Kita perlu mempunyai pemahaman yang tepat mengenai masalah dan kemudian mengambil tindakan yang baik. Masalah bisa menimbulkan sengsara jika kita menganggapnya sebagai keadaan buruk semata. Kita hanya fokus pada situasi buruknya. Kita larut pada rasa sakit, rasa malu, rasa sedih, atau kerugian. Perasaan-perasaan buruk biasanya semakin kuat terasa jika pikiran kita sendiri pun terus-menerus memikirkannya. Perlu diketahui bahwa pikiran sebagai kerja otak adalah penghasil perasaan. Bagian otak yang menghasilkan perasaan disebut sistem limbik. Masalah yang masuk melalui panca indra dan diolah di sistem limbik akan menghasilkan berbagai macam perasaan. Artinya tidak hanya perasaan buruk yang bisa timbul oleh otak, perasaan bahagia juga bisa. Kuncinya adalah bagaimana kita mengatur otak untuk menanggapi masalah supaya tercipta bahagia atau perasaan yang baik.

Pada sistem limbik terdapat salah satu komponen yang disebut amigdala. Menurut Joseph LeDoux dalam bukunya The Emotional Brain, amigdala  berfungsi sebagai pusat emosi otak manusia. Di situ emosi tersimpan lalu diteruskan ke neokorteks. Bila terjadi yang tidak kita inginkan, neokorteks akan menganalis, menyelaraskan, dan membuat kita mengerti sebuah masalah sehingga kita dapat mengontrol tubuh untuk memberikan respon yang baik.  Hal ini merupakan anugerah Pencipta yang sangat penting bagi kita dalam  menyikapi masalah. Dengan itu, kita yakin bahwa setiap masalah bisa berubah menjadi berkah melalui bantuan neokorteks. 
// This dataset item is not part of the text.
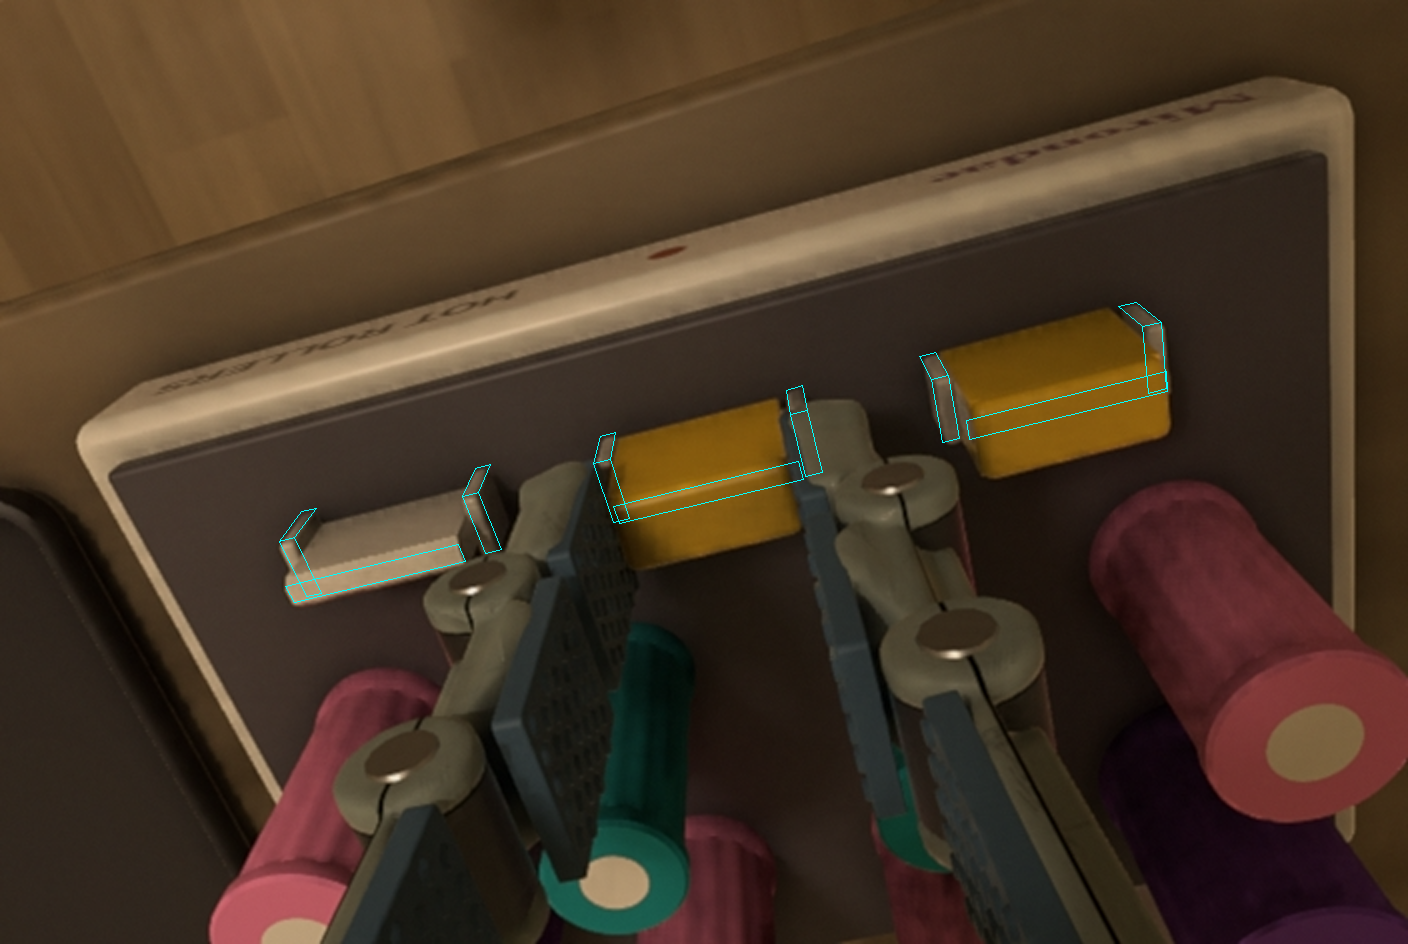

Sekarang kita tahu bahwa neokorteks adalah tools penolong untuk mengerti sebuah masalah. Selanjutnya bagaimana? Viktor Frankl menangkap potensi ini dan kemudian menawarkan sebuah ramuan psikoterapi yang disebutnya logoterapi. Kata logoterapi berasal dari bahasa Yunani yakni logos yang berarti makna dan therapeia yang berarti penyembuhan. Frankl meyakini bawa sebuah masalah dapat disembuhkan. Sebuah masalah dapat berubah menjadi berkah jika kita mampu MENEMUKAN MAKNA masalah itu. Yang kita lakukan hanyalah menemukan makna atau pesan baik dari suatu masalah. Niscaya setelah kita berhasil menemukannya, kita tidak lagi larut dalam kesengsaraan melainkan bangkit dengan penuh harapan dan mensyukuri suatu masalah.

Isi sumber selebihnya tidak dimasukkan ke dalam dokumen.